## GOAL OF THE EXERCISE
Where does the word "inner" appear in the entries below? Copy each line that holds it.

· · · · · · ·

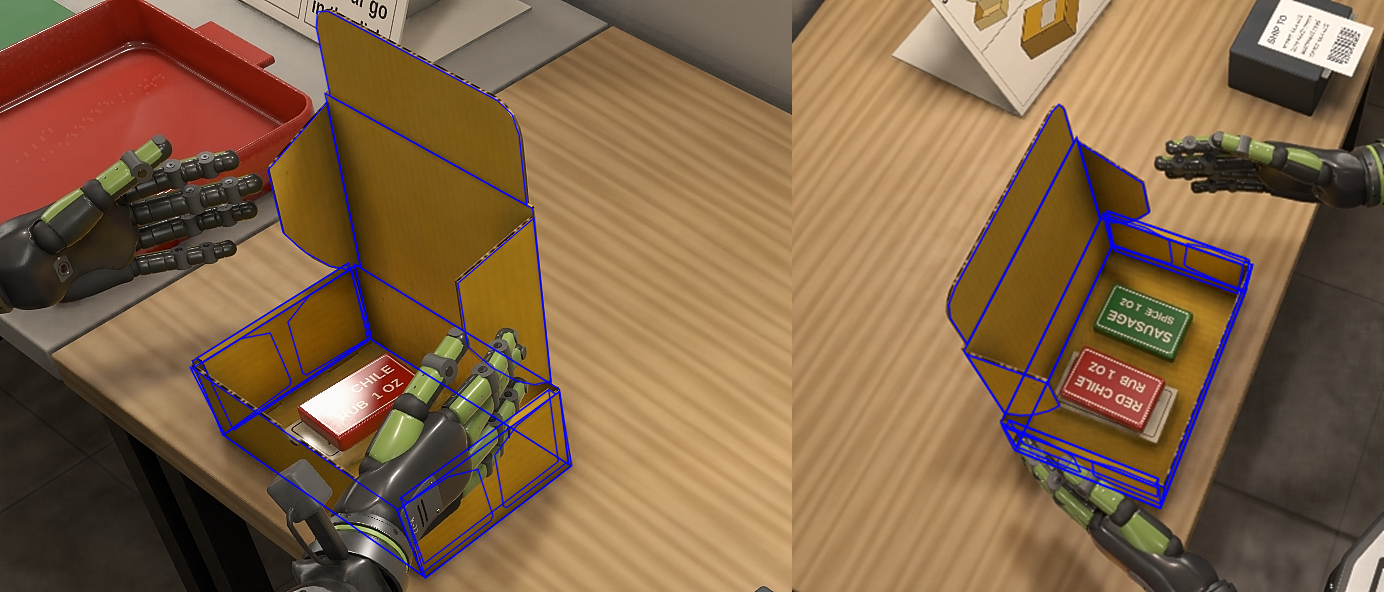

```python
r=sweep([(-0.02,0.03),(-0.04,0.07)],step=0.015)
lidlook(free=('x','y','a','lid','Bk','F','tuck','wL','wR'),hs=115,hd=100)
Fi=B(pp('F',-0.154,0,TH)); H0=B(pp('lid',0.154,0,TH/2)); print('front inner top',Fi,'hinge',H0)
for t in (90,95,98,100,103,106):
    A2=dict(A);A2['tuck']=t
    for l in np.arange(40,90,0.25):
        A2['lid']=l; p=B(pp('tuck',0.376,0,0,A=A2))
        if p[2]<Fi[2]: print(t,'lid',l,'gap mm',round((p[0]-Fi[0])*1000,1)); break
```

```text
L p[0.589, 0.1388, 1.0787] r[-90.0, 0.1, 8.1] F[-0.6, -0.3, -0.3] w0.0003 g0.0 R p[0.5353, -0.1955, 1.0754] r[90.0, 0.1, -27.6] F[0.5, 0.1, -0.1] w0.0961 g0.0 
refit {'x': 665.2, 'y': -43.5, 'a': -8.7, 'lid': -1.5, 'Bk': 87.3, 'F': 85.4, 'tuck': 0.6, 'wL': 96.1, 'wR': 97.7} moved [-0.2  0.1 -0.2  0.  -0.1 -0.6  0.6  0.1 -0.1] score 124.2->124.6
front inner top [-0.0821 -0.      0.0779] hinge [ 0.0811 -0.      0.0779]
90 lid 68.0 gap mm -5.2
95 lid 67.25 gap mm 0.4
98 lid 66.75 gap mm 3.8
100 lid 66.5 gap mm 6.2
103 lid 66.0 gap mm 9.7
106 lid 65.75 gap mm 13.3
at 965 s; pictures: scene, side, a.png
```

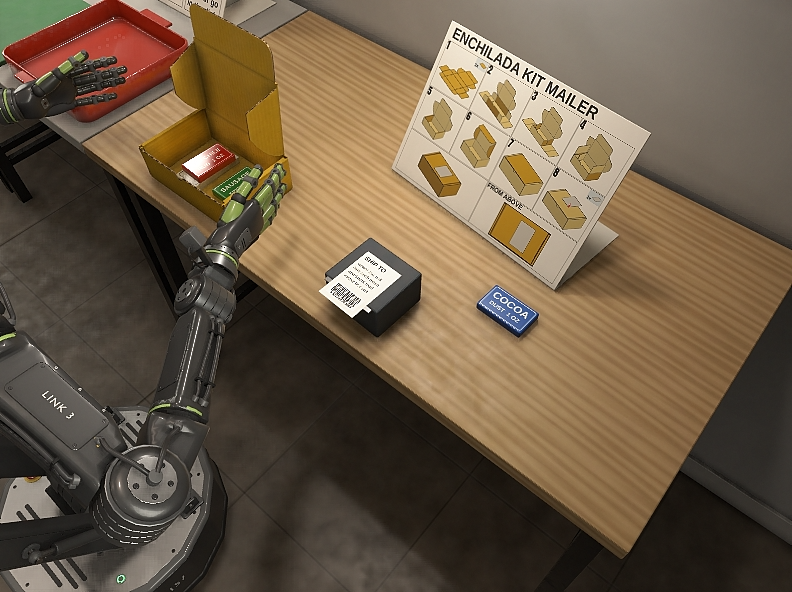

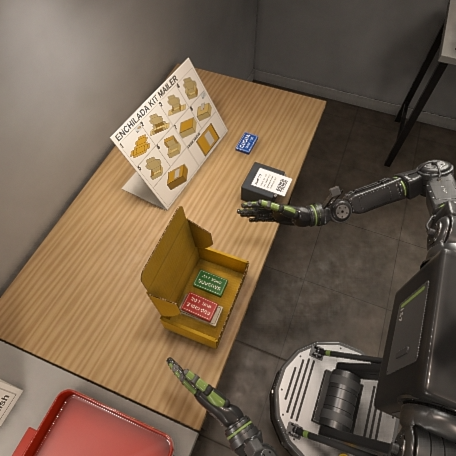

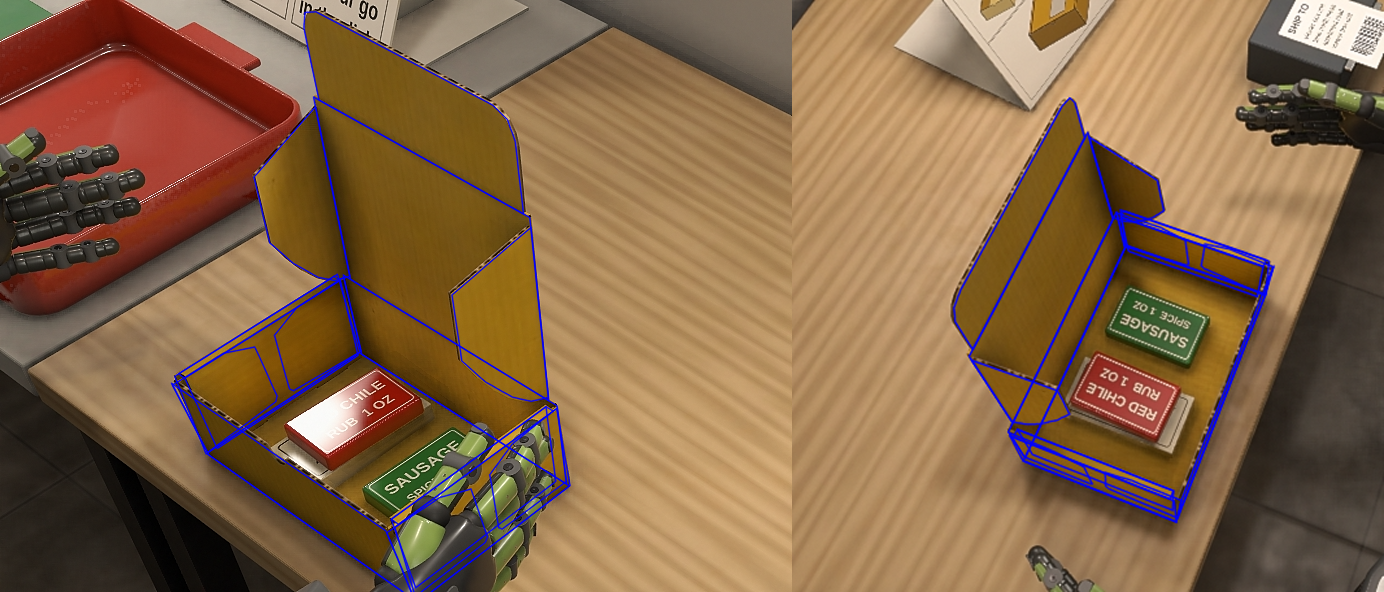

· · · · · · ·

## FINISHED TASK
Fi=B(pp('F',-0.154,0,TH)); H0=B(pp('lid',0.154,0,TH/2)); print('front inner top',Fi,'hinge',H0)
front inner top [-0.0821 -0.      0.0779] hinge [ 0.0811 -0.      0.0779]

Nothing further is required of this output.